Ce nouveau petit véhicule s'appelle M-Argo pour 'Miniaturised Asteroid Remote Geophysical Observer', et l'ESA espère convaincre les ministres des pays membres qui vont se réunir les 26 et 27 novembre de financer sa mission...

Il y a un an le 26 novembre 2018, deux petits satellites nommés Marco-A et B accompagnaient la sonde InSight et ont permis, dans une démonstration technologique, de relayer les signaux de la mission vers la Terre lors de son atterrissage. Un succès pour les américains, que l'agence spatiale européenne (ESA) aimerait bien reproduire, avec une première mission M-Argo (Miniaturised Asteroid Remote Geophysical Observer) à peine plus grosse (un format de 22x22x34 cm), mais bien plus ambitieuse.

Accompagnant un satellite plus gros lors d'un départ hors de l'orbite terrestre, comme une sonde ou un télescope par exemple, M-Argo déploierait deux petits panneaux solaires et une antenne dépliable. Equipé d'un système de propulsion miniaturisé, il serait alors envoyé vers l'orbite d'un des astéroïdes qui passent régulièrement dans notre voisinage cosmique. Avec sa caméra et son laser altimétrique, la petite sonde serait alors en mesure de le cartographier avec précision.

Petit mais costaud

Derrière cette mission de démonstration technologique, il y a deux grands enjeux. Le premier est scientifique : les astéroïdes ont été étudiés de près ces deux dernières décennies, mais chacun est différent et tous ont réservé des surprises jusqu'ici. Aller en visiter de nouveaux permet donc d'en apprendre plus, et de caractériser éventuellement les différents matériaux à la surface pour de futures missions.

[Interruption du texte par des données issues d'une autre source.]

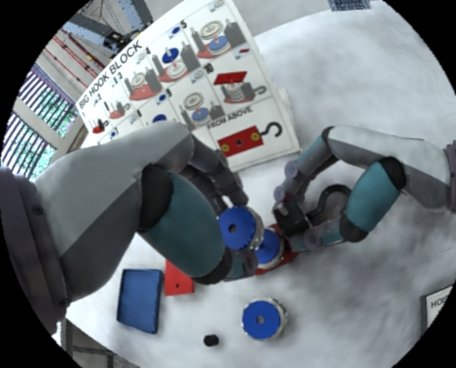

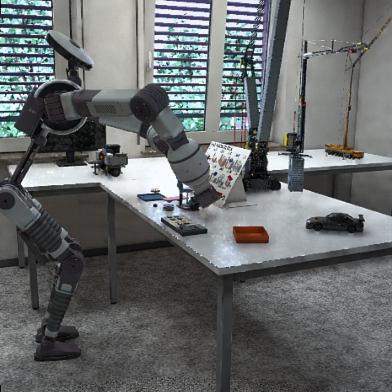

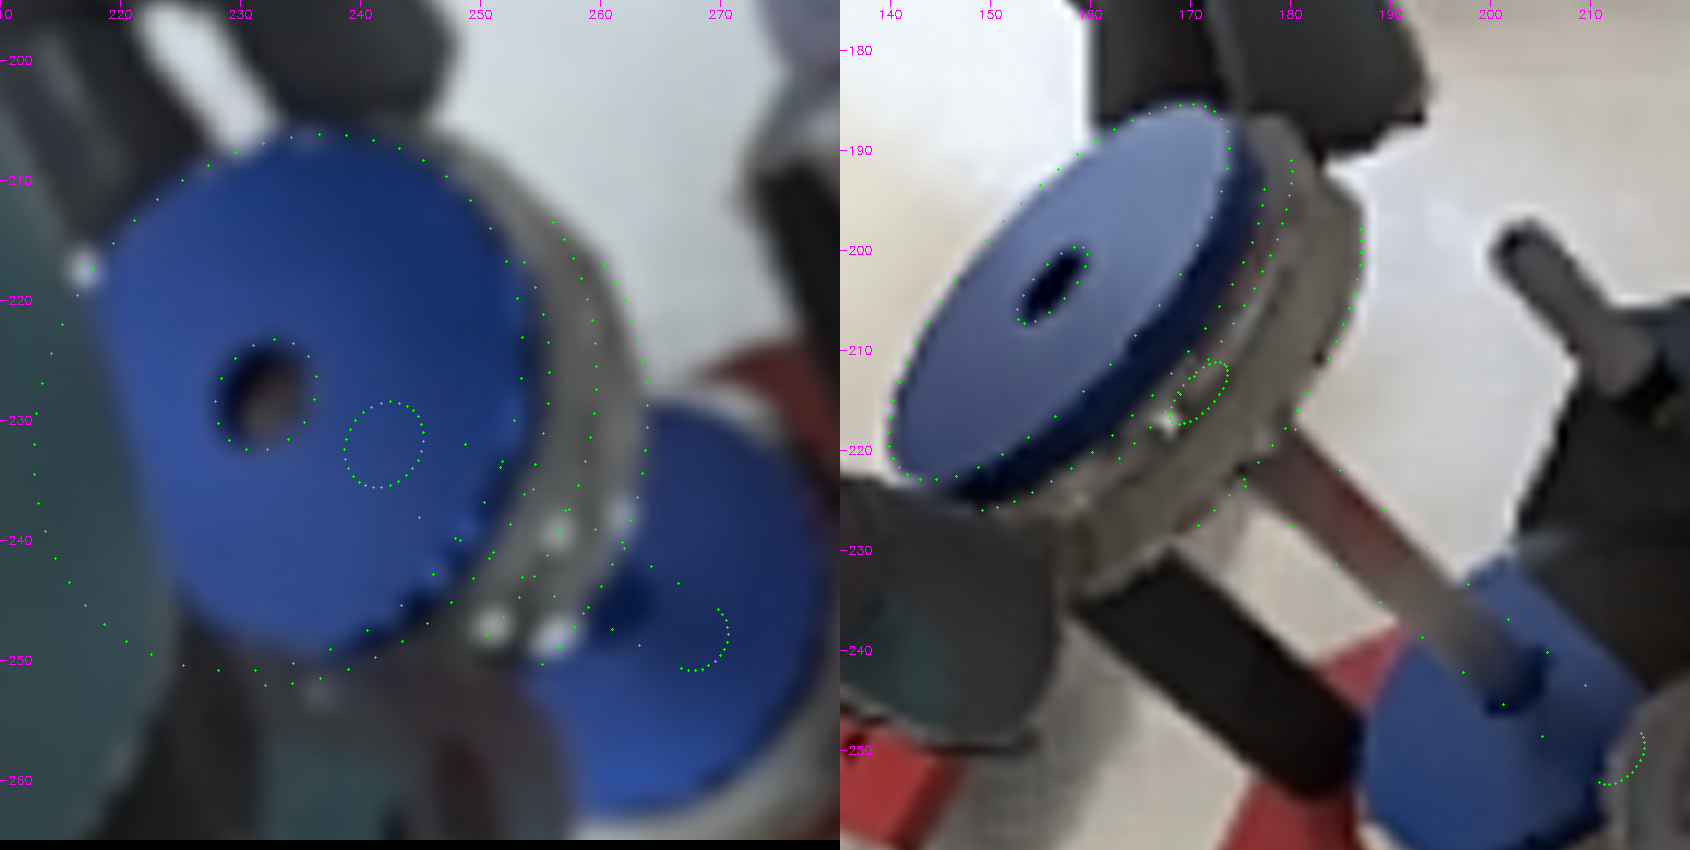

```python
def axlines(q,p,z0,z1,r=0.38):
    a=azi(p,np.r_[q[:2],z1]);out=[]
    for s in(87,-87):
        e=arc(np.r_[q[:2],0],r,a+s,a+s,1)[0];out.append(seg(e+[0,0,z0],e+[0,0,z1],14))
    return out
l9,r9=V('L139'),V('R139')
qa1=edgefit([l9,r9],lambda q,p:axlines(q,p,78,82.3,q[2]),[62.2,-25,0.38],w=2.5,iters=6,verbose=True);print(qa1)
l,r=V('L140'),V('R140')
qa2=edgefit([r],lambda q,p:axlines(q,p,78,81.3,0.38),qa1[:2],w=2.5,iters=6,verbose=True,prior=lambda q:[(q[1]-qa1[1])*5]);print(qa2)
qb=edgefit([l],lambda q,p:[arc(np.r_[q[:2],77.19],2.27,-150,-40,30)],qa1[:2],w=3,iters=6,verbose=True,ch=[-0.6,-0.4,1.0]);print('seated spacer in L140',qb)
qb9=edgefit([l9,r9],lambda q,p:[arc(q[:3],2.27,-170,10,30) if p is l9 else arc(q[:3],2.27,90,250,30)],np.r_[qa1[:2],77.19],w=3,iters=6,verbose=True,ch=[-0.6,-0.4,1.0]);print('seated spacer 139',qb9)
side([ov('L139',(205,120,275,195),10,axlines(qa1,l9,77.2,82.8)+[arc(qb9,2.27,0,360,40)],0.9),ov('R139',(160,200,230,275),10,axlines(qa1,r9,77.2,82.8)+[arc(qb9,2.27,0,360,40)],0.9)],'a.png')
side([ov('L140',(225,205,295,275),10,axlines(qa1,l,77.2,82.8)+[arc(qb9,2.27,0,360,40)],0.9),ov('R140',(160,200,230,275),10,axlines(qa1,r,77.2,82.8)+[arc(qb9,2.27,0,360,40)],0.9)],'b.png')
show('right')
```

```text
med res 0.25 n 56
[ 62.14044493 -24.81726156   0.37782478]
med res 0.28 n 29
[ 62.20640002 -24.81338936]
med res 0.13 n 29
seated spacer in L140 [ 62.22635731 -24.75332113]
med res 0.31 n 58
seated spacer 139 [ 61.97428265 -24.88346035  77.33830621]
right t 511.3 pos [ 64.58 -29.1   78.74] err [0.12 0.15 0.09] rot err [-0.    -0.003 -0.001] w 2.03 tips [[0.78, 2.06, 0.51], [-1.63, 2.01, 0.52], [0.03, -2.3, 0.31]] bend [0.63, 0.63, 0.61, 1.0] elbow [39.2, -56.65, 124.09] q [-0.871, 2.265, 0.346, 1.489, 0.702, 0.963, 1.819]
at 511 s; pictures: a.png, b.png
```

Mais l'avantage principal du format de M-Argo, c'est sa miniaturisation et son coût, réduit d'un facteur 10 par rapport à une mission traditionnelle. Et les travaux (mêmes préliminaires) sont utiles pour concevoir des antennes plus petites et fiables, un système de moteurs électriques-ionique adapté, etc.

Astéroïdes dans le viseur

« Un véhicule aussi petit n'a jamais voyage seul vers un astéroïde auparavant », a commenté Roger Walker, le responsable des satellites CubeSats pour l'ESA. L'agence espère recevoir le feu vert pour passer au développement et à la réalisation de la mission (prévue entre 2023 et 2025) à la réunion ministérielle qui aura lieu fin novembre, et qui passera en revue les projets. Côté objectifs, il n'y a que l'embarras du choix : 148 astéroïdes au moins sont visitables par ce type de mission, et 5 ont été présélectionnés pour leur intérêt scientifique.

A la même réunion un autre projet, Hera, pour aller observer un astéroïde bombardé par la NASA, demandera lui aussi son feu vert. Il est prévu à cette occasion de larguer également deux nano-satellites autour de l'astéroïde. Des mini-missions au maxi-potentiel...


Source : ParabolicArc.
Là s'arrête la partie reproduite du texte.